Our study had as strengths as limitations. The strengths included the fact that the study was analyzed using the intention-to-treat principle, the patients were randomly assigned to the two groups—an experimental and a control one. The interventions were provided by the same blinded to outcome measures experienced physiotherapist. Also, they were administered by the same assistant, blind to the group allocation.

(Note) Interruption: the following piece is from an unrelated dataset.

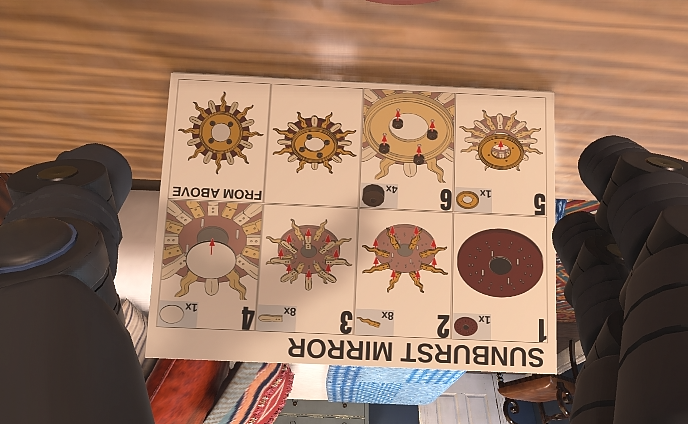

The major limitation was the short follow-up period. Therefore, the future study ought to be a minimal follow up of 1–2 years for all subjects, it would significantly increase the impact of this kind of the study, unfortunately we had no chances to prolong the study. The second limitation is the small sample size. Our findings are therefore to be read as preliminary ones in view of possible future long-term studies with a larger sample size to confirm these results and assess the impact of US and ESWT on pain and on perceived health in people suffering from knee OA.

5. Conclusion

Despite all the limitations of this study, the obtained results may be valuable for doctors, physiotherapists, and patients with knee OA in choosing the most appropriate types of treatment based on the patients’ preference and convenience. Among the people, who were treated for knee OA, ESWT led to greater benefits in reduce pain and perception of health, than a protocol which included US.